Assuming tuition and fees continue to increase by around four percent each year — as they have historically — the 2027-28 school year at Brown will be the first to come with a six-figure price tag. Yet even as it charges each student the price of a luxury car, this fiscal year Brown is on track to operate at a $46 million budget deficit, dipping into the endowment to stay afloat.
Brown’s skyrocketing spending and legally questionable DEI programs raise serious concerns about whether tuition dollars are funding mission-critical functions — or just bloating the bureaucracy. Numerous academic studies have already pinpointed one major culprit to the rising costs of education nationwide: the ballooning number of university employees working behind-the-scenes desk jobs sitting in meetings and churning out memos of questionable value.
These employees in question aren’t teaching staff — professors or teaching assistants — nor are they workers filling critical operational roles like food service workers, janitors, or security guards. Rather, they are a small army of mid-level administrators working out of sight, and in some cases completely remotely from locations thousands of miles away like Florida or California.

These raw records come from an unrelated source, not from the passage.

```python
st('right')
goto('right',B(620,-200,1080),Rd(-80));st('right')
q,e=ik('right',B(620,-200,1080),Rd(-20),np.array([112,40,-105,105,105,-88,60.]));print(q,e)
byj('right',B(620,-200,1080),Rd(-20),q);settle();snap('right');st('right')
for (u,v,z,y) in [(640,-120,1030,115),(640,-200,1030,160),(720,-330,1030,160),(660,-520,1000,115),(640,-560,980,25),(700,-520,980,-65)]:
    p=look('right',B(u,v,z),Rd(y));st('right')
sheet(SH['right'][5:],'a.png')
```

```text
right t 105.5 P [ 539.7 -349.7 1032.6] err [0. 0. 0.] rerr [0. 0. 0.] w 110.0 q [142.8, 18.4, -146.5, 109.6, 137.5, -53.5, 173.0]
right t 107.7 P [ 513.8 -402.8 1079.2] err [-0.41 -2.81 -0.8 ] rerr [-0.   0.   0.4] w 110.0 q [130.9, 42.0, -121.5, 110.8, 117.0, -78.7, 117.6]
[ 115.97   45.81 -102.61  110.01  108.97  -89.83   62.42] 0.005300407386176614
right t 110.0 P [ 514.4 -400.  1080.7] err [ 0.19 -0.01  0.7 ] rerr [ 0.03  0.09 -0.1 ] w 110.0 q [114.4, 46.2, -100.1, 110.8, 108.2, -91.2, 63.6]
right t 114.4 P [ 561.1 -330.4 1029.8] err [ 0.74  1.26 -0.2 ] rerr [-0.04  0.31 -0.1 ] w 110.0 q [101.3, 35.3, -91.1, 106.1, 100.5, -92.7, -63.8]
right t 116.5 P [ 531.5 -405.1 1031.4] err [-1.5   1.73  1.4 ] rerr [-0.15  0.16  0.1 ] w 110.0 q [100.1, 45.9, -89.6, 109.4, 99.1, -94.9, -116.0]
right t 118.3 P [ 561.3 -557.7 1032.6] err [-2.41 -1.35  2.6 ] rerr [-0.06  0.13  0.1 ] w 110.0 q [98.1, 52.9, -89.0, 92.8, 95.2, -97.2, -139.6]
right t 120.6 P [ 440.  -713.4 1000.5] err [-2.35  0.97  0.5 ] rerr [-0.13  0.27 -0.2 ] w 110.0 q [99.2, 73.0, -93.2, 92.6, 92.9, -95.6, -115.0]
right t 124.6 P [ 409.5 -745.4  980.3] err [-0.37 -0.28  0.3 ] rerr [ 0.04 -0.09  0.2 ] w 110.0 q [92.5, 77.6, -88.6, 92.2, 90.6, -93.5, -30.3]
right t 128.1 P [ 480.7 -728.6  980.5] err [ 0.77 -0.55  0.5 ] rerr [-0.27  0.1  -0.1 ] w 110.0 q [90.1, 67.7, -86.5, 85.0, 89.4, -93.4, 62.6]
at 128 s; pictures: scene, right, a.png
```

Despite budget shortfalls that leave dorms flooding when it rains, Brown currently boasts 3,805 non-instructional full-time staff members on payroll — a staggering number considering Brown currently has 7,229 undergraduate students. This equates to roughly one administrator for every two undergrads, meaning that every student personally foots the bill for half of an administrator’s salary. Brown’s non-instructional staff count also dwarfs the 1,691 members of the faculty, with Brown employing more than two administrators for every faculty member on payroll.
To offer insight into Brown’s network of administrators, I launched Bloat@Brown, an interactive website hosted by The Spectator that exposed the bureaucracy to which all 3,805 administrators belong. (Not all features are currently available due to several cyberattacks from the Brown network and a subsequent disciplinary probe into the alleged publication of confidential data; no confidential information was published and the Foundation for Individual Rights and Expression has urged the university to drop the investigation.)
At launch, Bloat@Brown featured an AI-algorithm that used data scraped from LinkedIn, student publications, and Brown’s website to analyze administrators in three domains: legality (flagging those in DEI-related roles that led to a loss of $510 million in federal funding), redundancy (flagging those in overlapping roles such as multiple full-time staffers dedicated to ad sales for the alumni magazine), and “bullshit jobs”, a term coined by the anthropologist David Graeber to describe those with useless job functions such as executive assistants for “associate vice provosts,” someone titled “Associate Director for Student Success and Senior Data Analyst,” and a “Household Assistant” tending to University President Christina Paxson.
As limited information was available for many employees, the results of this algorithm were not conclusive and employees were contacted for comment via email; those contacted were asked to explain their roles, what tasks they performed in the past week, and how Brown students would be impacted if their position was eliminated. Only 20 employees responded, including Jose Mendoza, an Event Specialist, who simply said to “fuck off.” According to Brian Clark, a university spokesperson flagged for holding a bullshit job, employees were advised not to respond.
But Brown is only the beginning. Since then the database has expanded to include Columbia, Cornell, and Penn — and the movement is only growing. With many schools facing dire funding shortfalls due to Trump’s funding cuts, the question is no longer whether these schools are bloated, but whether they can afford to remain so.